Count Karl von Stürgkh, the authoritarian minister-president (prime minister) of Austria (but not of Hungary) since 1911, is
assassinated in a Viennese restaurant by Friedrich Adler, 37, son of Victor Adler, the founder of the Austrian Social Democratic Party. Friedrich, a publisher, was upset that his anti-war writings were censored. At his trial, he will say that his act of killing was exactly the same as the war which Stürgkh waged without the permission or consent of the Austrian people; “Everyone is justified to use force when the laws are destroyed,” Adler says. After a delayed trial he will be sentenced to death but the emperor will commute his sentence and then release him altogether, which is a little odd if you consider that this whole stupid war started because of an Austrian assassination.
Adler was also a physicist and a friend of Albert Einstein. Freddy will stay active in Socialist politics, fleeing Austria in 1938. He’ll then live in exile the rest of his life, first in New York and then Switzerland, dying in 1960 at 80. His father’s political career doesn’t seem to have been affected: he became foreign minister in the last days of the war, and died of a heart attack on the last day.
Stürgkh will be replaced by a series of short-lived minister-presidents, five over the next two years.

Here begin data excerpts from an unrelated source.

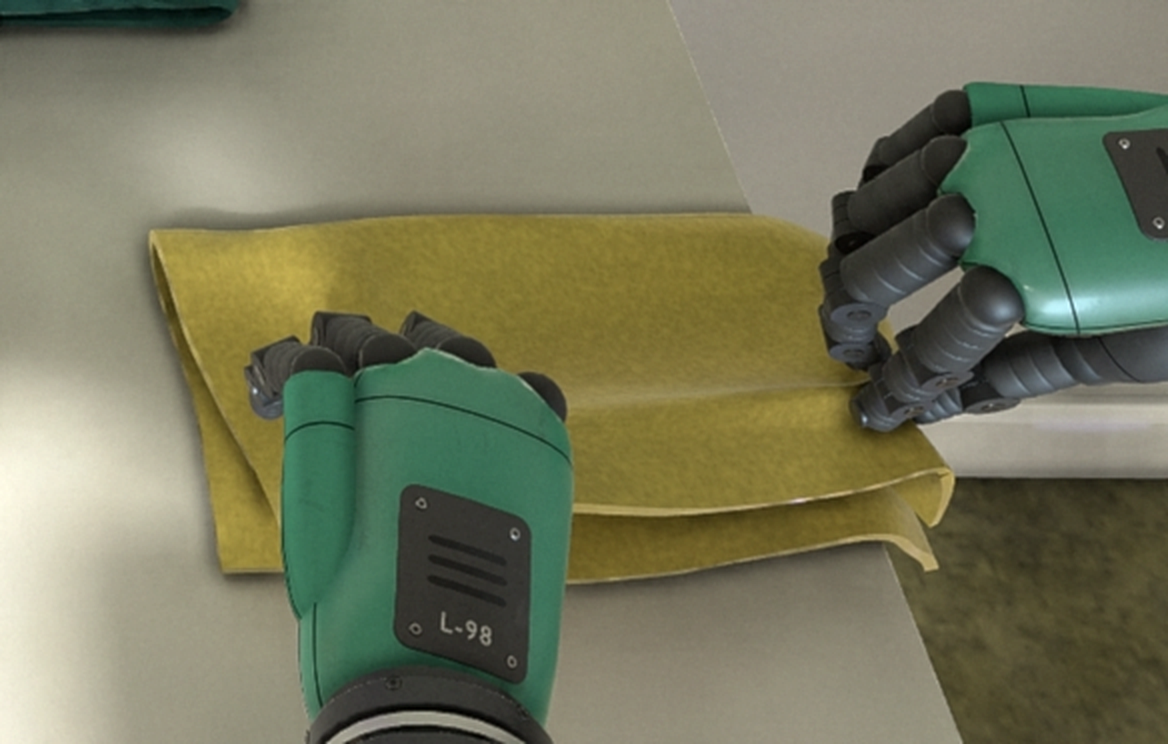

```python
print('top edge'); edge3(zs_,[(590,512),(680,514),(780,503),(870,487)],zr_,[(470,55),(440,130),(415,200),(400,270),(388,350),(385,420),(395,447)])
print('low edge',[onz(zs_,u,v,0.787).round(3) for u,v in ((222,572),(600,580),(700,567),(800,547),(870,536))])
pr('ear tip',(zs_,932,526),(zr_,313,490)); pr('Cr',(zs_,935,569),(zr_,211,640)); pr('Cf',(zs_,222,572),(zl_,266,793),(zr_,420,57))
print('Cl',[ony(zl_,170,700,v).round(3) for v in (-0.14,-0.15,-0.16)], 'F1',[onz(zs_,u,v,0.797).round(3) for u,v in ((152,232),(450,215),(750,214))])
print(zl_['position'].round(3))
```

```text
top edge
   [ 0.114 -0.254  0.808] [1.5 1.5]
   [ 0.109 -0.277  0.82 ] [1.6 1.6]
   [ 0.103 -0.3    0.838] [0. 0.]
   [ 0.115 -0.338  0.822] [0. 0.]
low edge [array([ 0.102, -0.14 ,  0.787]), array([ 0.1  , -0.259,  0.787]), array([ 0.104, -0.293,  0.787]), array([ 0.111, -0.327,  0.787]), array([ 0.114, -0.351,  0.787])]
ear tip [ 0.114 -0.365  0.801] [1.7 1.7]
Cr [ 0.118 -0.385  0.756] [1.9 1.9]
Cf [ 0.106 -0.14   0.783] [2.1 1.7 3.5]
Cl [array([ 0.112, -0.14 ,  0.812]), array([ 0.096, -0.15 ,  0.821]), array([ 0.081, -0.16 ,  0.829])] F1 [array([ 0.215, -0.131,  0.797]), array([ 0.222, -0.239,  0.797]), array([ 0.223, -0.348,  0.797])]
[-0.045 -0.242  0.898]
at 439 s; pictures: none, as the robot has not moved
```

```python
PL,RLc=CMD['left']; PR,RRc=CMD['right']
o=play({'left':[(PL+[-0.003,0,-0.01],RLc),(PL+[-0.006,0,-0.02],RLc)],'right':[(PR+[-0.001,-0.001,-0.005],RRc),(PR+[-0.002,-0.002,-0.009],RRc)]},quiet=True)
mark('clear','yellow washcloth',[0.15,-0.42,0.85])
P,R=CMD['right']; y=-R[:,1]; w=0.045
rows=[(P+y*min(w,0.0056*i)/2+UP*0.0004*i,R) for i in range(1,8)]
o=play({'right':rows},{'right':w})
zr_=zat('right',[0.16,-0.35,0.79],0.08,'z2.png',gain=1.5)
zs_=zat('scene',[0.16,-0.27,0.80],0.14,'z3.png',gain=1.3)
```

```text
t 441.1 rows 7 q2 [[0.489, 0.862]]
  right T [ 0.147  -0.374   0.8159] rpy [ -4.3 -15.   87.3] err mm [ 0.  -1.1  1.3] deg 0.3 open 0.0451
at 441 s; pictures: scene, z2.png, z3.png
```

If it’s Sunday, it must be the Sunday New York Times Magazine’s special English Authors Prettying Up the War issue. There’s
H.G. Wells’s “Italy’s Picturesque Mountain War” and
Rudyard Kipling writing about British destroyers in the North Sea looking for German u-boats, which is just like fox-hunting, he says. Just like it.
Congressional
elections in Mexico tomorrow. Only Constitutionalists are eligible for office. And no secret ballot.
German soldiers have been
given a letter they’re supposed to mail to their relatives, asking them not to send any depressing news from home because it would just be a “drag” on the army – “many a letter speaks of discouragement, a feeling to which we would remain foreign; we at the front ignore the meaning of the word discouragement.” The German Army is especially annoyed that letters from home describing the hardships of daily life have been found on POWs and published by the Allies.
The letter makes interesting reading, although the translation comes from the London
Times, which has been known to be less than trustworthy in this regard – in 1917 it will accuse Germany of rendering soldiers’ corpses to produce glycerine based on a deliberate mistranslation. Anyway, the letter refers in passing to “the hypocrisy of the United States, who is merely playing the ignoble role of moneylender.”
Theodore Roosevelt gets in a
debate/shouting match with hecklers in Gallup, New Mexico about the 8-hour day, Mexico, etc. And then there was this exchange, which I’m a little confused by:
“Didn’t yet let the Japs sit beside our children in the schools of California?”
“Ha! I sent the battle fleet [the “Great White Fleet”’s round-the-world tour of 1907-9] around the world to protect just such men as you against the Japs.”